El complejo escenario que vive la industria del mosto está marcado por dos datos contundentes, que reflejan el ánimo del sector: Por un lado, el muy buen volumen en la elaboración de jugo concentrado y un mercado externo que repuntó la demanda de mostos "premium" como el argentino, que calculan ubicaría unas 150 mil toneladas en el exterior, lo que representa un 50% más que las del último año. Pero ese aumento en la facturación no necesariamente le implicará a los industriales mejorar la rentabilidad, que está cercada por los altos costos internos que deben afrontar -un 25% más a los del 2010-, mientras que la tonelada en el exterior se sigue pagando sobre los 1.400 dólares desde el 2009, según explicaron desde la Cámara Argentina de Exportadores de Mosto. "Es un problema de tranqueras adentro, no de tranqueras afuera”, resumió un empresario con más de una década en el rubro.

Para la industria, los volúmenes que tienen acunadas las bodegas elaboradoras de jugo concentrado de uva, son una panacea si se los compara con los pobrísimos valores de la última campaña, que permitieron sólo exportar 88.774 toneladas, la peor marca desde el 2001, cuando salieron del país 70.780 toneladas. La actualidad, marca que será difícil para el sector exportador alcanzar los despachos récords de 200.227 toneladas del "07 y 195.142 toneladas del "08, pero que si no ocurre algo extraordinario -el clima es el termómetro y las variables económicas de los gigantes económicos- se llegaría recién en el 2012, calculan los principales jugadores del sector.

"El mensaje de la industria siempre fue que Argentina perfectamente podía llegar a las 150 mil toneladas y colocarlas en el exterior. No 200 mil como el 2007 o 2008, porque los dos últimos años fueron apenas sobre los 100 mil. No es fácil recuperar ese volumen que se dejo de vender porque no había mosto pero va a depender más de la oferta que de la demanda”, dijo Sergio Colombo, gerente de la Cámara Argentina de Exportadores de Mosto. En cuanto a la competitividad, el dirigente industrial explicó que "Argentina está cara en dólares. Los problemas de aumentos de los costos internos y de inflación, fogoneados con un dólar estable produce una inflación interna en dólares, que es más preocupante”.

En otro orden, por lo bajo desde algunos sectores de la industria mostera cuestionan que no exista una política de Estado y que sea sólo un nicho comercial "de segunda” cuando exceden volúmenes de vino blanco. Colombo fue enfático y se mostró molesto con esta lectura que hacen de la industria.

¿Por qué no es más estable la industria del mosto?

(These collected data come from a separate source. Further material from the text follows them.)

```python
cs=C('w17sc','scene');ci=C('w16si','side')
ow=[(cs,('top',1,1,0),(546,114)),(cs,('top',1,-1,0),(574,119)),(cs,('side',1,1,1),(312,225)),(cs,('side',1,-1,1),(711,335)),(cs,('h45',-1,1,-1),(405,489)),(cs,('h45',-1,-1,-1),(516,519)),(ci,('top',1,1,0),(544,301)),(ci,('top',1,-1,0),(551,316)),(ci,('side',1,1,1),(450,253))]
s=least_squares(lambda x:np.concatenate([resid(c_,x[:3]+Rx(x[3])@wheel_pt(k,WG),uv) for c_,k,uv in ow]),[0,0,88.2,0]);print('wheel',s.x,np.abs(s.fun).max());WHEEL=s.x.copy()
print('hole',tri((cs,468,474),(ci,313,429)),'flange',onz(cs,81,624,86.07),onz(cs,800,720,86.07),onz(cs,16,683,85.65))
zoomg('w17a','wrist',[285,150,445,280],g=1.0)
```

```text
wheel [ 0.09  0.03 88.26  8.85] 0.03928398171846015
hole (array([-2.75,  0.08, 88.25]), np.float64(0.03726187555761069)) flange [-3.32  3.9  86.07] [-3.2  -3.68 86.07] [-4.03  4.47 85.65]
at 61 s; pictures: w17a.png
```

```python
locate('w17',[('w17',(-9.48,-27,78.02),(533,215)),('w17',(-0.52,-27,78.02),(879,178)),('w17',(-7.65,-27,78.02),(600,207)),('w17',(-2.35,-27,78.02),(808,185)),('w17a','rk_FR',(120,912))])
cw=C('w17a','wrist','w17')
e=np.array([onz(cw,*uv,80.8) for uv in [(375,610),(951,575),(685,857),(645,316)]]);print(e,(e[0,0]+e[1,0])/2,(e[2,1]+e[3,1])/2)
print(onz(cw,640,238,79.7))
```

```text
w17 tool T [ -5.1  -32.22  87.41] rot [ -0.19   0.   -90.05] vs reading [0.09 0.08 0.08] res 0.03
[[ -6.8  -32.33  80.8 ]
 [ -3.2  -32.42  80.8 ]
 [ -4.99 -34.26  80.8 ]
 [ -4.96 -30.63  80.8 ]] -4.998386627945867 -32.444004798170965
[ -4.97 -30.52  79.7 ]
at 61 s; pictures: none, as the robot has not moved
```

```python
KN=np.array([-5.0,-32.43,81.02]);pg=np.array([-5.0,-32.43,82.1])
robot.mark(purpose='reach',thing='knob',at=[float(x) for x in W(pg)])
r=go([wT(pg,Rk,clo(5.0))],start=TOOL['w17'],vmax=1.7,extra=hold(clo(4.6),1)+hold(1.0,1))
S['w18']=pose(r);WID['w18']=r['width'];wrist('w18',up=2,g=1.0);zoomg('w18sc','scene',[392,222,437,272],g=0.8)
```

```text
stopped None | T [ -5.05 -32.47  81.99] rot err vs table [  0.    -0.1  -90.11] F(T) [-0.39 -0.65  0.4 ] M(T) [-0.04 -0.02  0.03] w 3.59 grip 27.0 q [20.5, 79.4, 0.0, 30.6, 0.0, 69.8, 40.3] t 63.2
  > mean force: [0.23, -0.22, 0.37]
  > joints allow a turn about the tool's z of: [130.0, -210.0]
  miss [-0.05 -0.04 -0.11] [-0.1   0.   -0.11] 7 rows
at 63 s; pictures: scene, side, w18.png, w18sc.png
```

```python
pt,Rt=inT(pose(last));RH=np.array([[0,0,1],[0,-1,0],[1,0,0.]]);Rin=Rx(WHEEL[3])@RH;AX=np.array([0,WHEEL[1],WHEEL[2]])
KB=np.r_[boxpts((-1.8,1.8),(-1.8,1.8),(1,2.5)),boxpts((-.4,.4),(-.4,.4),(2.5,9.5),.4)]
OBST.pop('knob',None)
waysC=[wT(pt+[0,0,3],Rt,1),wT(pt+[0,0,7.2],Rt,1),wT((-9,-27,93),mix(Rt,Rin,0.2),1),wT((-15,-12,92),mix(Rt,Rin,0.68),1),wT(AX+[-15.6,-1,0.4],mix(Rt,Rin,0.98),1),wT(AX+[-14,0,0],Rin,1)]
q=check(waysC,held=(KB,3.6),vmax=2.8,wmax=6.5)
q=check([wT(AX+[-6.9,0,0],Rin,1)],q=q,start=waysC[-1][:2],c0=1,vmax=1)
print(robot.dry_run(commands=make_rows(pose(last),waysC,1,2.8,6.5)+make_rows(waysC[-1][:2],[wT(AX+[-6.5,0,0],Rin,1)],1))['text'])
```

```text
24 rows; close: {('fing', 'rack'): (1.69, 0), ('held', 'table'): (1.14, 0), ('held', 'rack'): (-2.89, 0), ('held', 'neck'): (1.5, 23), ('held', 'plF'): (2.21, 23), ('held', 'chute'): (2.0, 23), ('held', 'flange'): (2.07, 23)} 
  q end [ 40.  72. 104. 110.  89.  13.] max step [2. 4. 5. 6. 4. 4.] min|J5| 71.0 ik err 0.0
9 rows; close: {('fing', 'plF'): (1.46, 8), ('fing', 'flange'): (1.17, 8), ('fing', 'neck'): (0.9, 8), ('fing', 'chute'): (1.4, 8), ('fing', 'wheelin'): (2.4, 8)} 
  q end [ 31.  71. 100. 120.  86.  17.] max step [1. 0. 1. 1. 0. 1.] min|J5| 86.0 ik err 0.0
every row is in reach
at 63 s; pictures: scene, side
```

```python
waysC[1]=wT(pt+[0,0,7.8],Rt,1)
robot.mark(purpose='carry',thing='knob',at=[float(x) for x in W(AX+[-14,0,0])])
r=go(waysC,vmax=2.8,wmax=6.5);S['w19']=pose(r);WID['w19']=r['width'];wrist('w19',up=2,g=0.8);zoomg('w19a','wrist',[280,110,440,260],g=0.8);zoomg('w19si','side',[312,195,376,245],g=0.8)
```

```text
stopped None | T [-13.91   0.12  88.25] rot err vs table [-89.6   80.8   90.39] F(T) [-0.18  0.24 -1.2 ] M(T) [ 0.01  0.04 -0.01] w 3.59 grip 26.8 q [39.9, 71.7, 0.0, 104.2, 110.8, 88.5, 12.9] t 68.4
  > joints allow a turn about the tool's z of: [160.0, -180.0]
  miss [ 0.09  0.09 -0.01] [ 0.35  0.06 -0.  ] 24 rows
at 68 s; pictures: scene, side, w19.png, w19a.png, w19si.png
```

"No creo que sea así, por ejemplo San Juan hace más mosto que vino y últimamente las fluctuaciones dependieron de qué tan buena fue la cosecha y si no hubo grandes desastres climáticos”.

Pero da la impresión que anda siempre y cuando esté alentado por el Estado y haya excedentes de vino blanco…

"No coincido. Sino fuera un buen negocio no lo harían, el aporte del Estado está pero sino fuera atractiva la industria no se elaboraría en los volúmenes que se elabora. Nosotros no lo vemos así".